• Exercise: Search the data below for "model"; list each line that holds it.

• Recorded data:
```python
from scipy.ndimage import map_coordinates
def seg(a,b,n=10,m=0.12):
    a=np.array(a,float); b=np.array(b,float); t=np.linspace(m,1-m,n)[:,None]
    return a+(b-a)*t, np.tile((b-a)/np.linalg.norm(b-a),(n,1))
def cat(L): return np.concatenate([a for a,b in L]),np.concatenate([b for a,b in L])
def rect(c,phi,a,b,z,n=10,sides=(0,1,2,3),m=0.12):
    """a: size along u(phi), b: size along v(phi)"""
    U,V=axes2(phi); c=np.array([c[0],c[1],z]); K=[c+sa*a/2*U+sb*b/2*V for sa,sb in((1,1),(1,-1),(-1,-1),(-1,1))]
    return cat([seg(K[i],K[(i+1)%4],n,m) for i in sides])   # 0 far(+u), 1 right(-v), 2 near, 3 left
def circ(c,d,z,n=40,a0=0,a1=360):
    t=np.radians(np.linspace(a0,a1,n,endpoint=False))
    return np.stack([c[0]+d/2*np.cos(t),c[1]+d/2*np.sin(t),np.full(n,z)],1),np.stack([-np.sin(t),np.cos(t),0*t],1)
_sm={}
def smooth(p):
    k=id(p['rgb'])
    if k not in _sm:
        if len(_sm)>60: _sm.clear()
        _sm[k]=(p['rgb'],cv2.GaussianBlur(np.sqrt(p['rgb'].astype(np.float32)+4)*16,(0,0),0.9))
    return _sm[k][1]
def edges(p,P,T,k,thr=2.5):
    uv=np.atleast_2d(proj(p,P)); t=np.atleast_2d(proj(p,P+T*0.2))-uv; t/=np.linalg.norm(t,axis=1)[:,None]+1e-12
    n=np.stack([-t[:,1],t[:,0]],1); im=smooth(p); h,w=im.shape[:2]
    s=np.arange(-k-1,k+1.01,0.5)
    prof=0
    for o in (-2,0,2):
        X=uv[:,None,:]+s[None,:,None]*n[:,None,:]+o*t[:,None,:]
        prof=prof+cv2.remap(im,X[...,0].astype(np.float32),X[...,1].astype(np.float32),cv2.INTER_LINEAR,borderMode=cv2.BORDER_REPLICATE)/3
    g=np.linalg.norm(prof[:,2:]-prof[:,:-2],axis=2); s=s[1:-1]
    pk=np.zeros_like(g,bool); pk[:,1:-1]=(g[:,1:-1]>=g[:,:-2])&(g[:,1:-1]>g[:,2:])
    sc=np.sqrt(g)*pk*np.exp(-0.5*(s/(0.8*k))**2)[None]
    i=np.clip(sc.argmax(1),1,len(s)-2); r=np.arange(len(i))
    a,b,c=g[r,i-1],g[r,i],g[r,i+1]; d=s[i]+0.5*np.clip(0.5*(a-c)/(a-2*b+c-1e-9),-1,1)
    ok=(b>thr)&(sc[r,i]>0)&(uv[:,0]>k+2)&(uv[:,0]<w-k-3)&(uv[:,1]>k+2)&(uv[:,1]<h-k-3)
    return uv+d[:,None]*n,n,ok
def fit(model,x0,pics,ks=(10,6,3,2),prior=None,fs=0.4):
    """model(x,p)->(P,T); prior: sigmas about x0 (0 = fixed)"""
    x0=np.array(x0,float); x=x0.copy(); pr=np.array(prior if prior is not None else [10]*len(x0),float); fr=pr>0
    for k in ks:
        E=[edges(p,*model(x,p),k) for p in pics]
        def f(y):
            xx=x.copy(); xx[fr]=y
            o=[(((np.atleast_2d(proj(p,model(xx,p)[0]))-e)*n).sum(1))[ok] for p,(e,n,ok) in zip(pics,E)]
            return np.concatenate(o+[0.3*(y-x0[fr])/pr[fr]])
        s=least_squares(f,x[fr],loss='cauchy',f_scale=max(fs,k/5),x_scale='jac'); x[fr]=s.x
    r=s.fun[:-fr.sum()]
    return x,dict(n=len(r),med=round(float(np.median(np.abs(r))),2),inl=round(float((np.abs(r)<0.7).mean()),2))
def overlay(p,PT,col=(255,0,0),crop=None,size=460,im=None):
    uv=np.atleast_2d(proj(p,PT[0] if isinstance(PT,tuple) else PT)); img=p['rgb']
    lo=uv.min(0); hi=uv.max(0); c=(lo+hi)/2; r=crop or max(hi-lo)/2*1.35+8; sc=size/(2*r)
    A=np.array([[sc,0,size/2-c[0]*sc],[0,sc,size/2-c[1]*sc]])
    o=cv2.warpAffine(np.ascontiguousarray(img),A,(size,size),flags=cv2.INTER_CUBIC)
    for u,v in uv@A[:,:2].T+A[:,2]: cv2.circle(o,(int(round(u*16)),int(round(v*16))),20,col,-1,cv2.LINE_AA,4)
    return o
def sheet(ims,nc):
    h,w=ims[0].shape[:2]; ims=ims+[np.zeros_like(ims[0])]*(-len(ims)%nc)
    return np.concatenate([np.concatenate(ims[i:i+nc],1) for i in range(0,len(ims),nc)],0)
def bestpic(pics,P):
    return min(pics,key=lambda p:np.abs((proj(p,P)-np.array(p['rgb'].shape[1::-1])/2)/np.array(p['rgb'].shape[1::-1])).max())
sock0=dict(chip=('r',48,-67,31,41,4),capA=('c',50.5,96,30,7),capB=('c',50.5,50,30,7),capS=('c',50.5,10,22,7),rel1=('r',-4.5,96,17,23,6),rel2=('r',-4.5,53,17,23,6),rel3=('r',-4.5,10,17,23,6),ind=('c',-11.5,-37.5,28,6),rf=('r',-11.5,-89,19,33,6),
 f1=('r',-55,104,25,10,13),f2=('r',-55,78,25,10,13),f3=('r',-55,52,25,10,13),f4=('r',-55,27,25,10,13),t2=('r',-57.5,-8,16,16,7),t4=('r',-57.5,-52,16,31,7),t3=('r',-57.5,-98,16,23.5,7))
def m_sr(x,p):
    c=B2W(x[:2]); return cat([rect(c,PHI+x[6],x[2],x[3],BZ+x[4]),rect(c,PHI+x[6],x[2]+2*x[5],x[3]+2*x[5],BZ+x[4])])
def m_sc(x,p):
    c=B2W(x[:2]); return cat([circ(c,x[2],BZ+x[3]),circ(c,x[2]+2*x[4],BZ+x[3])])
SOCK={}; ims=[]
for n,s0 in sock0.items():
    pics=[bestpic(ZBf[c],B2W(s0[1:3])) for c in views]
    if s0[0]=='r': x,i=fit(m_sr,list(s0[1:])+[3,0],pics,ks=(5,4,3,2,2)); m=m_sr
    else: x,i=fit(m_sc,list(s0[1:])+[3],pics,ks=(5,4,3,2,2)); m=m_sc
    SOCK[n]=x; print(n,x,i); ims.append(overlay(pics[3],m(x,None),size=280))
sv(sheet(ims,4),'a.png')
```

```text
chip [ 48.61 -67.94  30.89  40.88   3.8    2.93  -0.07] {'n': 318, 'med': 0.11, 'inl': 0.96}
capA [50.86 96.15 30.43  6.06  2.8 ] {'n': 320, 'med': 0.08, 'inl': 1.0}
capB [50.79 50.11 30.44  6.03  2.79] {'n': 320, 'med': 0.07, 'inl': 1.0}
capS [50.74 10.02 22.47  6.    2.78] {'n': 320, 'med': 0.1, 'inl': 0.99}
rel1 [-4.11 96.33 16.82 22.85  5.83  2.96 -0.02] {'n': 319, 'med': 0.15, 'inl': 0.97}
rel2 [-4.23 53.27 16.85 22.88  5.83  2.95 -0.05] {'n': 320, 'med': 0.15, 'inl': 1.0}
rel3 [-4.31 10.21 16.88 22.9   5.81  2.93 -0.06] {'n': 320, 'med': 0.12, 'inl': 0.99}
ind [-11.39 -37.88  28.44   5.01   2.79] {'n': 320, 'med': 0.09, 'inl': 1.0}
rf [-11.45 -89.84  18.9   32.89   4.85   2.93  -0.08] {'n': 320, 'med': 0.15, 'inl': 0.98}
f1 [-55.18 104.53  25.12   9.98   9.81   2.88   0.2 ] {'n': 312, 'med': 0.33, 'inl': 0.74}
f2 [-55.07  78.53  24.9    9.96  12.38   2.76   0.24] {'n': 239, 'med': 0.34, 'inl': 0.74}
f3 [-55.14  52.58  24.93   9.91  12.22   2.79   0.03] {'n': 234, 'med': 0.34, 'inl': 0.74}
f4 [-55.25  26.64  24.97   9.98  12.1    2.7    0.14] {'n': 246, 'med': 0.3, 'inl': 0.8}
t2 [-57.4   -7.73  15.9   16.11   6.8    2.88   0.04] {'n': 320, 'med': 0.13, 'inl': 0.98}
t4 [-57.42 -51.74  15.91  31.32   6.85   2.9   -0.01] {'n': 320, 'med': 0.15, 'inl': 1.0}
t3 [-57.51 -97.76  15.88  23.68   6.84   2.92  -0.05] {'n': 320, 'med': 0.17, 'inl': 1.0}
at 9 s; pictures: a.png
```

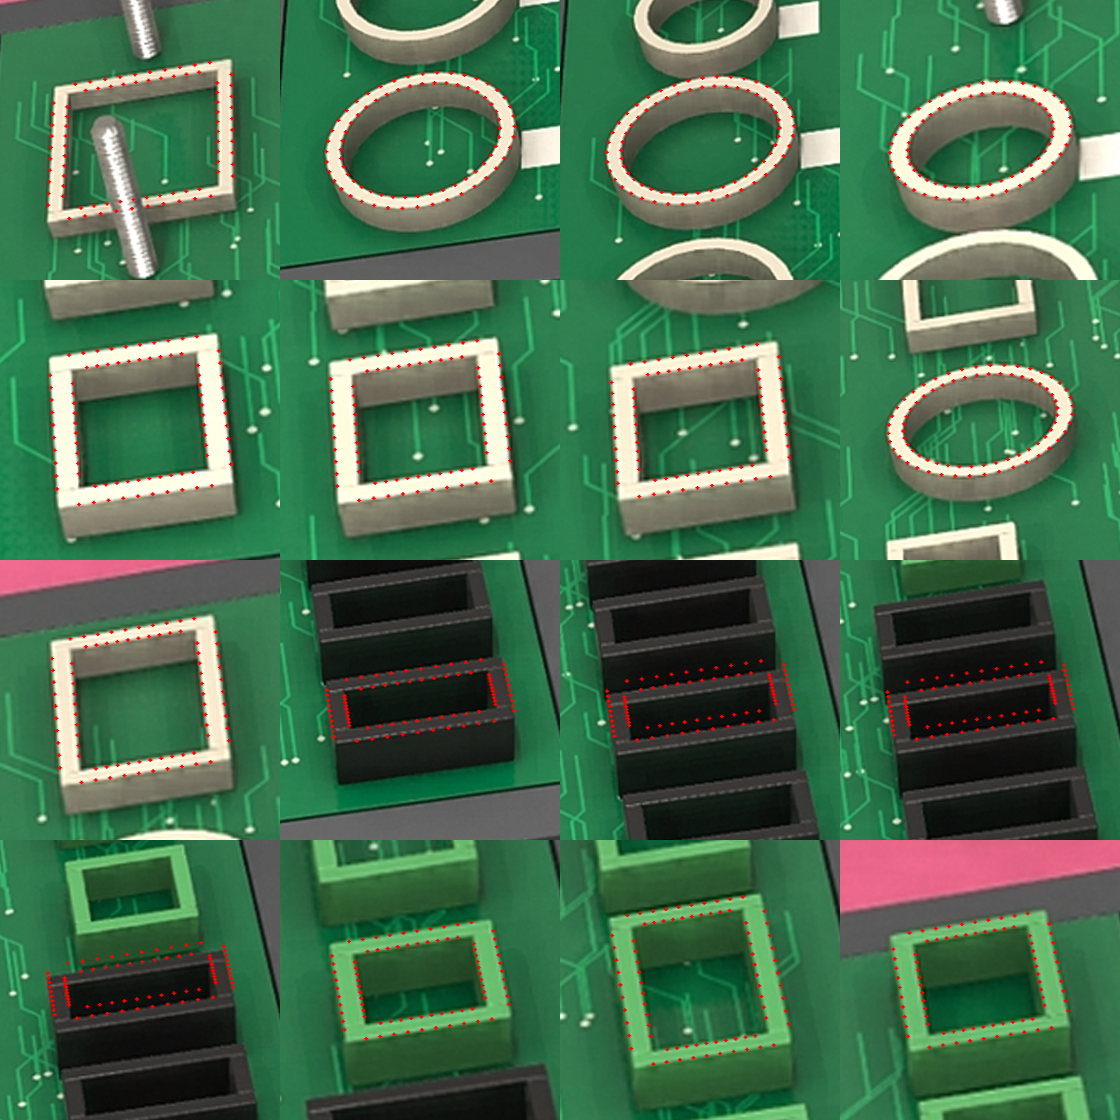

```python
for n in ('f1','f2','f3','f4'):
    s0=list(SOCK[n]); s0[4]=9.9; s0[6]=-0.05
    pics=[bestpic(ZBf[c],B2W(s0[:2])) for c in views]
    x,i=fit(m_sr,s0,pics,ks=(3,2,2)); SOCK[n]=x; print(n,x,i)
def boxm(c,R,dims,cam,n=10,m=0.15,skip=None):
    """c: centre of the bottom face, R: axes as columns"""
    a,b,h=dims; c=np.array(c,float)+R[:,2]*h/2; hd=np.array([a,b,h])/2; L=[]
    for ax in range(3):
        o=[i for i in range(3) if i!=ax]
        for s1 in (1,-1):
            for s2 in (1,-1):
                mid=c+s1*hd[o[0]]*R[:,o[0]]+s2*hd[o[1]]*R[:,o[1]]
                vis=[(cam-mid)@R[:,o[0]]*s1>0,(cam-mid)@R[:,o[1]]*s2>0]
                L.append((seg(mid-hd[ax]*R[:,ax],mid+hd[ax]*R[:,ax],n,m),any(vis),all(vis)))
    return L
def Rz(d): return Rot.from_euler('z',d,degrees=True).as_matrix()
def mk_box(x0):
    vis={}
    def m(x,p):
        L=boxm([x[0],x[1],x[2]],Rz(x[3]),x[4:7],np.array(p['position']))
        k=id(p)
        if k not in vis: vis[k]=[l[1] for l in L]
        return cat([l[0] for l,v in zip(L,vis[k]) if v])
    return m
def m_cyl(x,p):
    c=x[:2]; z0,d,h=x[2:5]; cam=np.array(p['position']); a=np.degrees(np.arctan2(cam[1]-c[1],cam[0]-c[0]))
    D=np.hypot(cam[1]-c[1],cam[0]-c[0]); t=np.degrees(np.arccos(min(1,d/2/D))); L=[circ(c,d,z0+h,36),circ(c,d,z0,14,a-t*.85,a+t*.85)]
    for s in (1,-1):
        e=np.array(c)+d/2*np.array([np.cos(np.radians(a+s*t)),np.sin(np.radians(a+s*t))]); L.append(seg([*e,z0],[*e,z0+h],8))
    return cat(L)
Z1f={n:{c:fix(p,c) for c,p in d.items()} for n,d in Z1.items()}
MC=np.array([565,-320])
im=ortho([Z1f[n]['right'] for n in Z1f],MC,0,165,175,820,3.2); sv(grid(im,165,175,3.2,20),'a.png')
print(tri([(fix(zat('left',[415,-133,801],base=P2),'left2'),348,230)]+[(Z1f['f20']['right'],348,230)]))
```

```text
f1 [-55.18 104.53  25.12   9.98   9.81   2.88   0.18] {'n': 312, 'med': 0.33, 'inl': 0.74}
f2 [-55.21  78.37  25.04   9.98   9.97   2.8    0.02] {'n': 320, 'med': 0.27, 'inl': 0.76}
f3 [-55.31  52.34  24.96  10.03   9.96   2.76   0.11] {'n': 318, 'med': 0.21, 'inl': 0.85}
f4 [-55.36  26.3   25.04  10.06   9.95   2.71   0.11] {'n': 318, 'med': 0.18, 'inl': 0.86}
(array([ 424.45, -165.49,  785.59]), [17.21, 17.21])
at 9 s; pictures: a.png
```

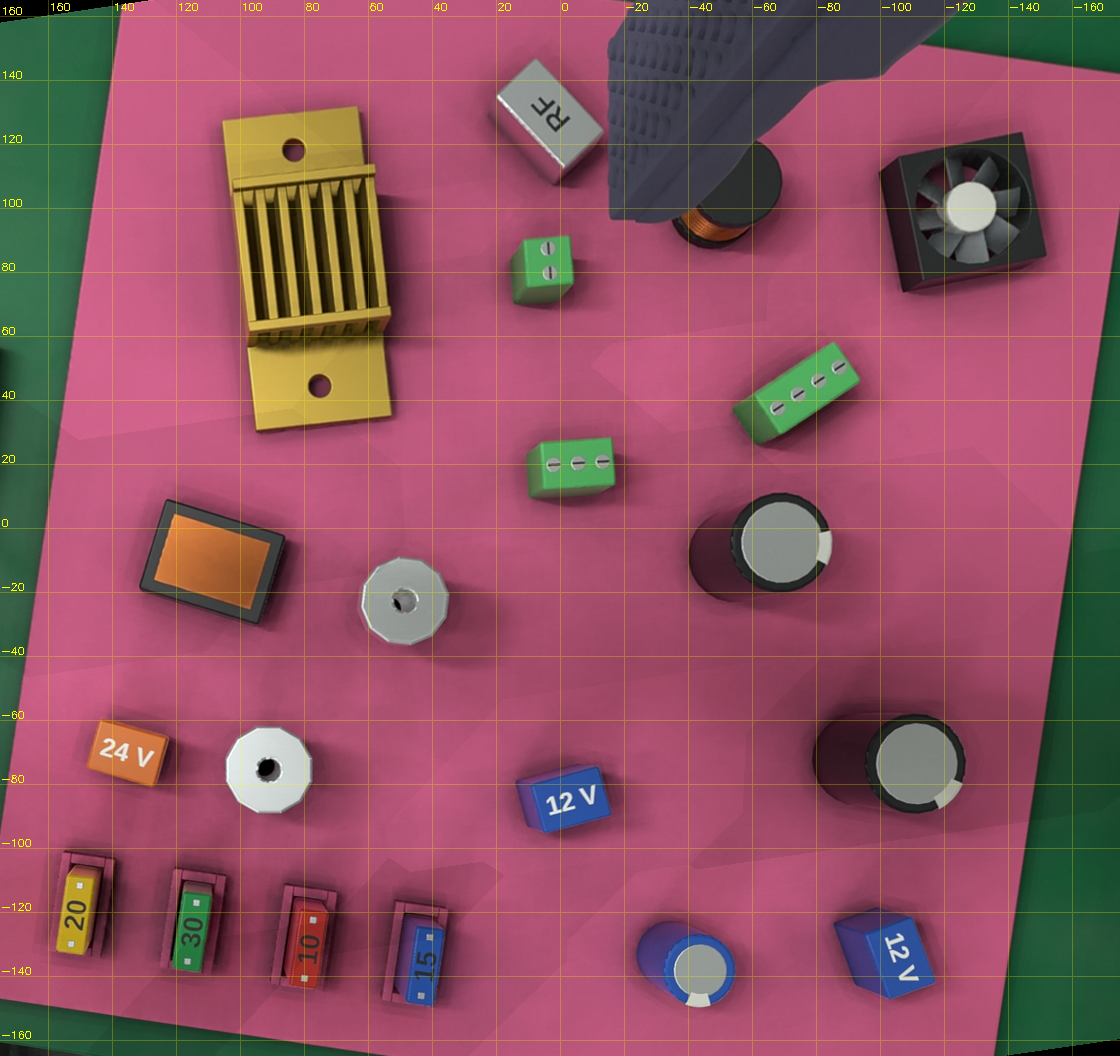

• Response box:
def fit(model,x0,pics,ks=(10,6,3,2),prior=None,fs=0.4):
    """model(x,p)->(P,T); prior: sigmas about x0 (0 = fixed)"""
        E=[edges(p,*model(x,p),k) for p in pics]
            o=[(((np.atleast_2d(proj(p,model(xx,p)[0]))-e)*n).sum(1))[ok] for p,(e,n,ok) in zip(pics,E)]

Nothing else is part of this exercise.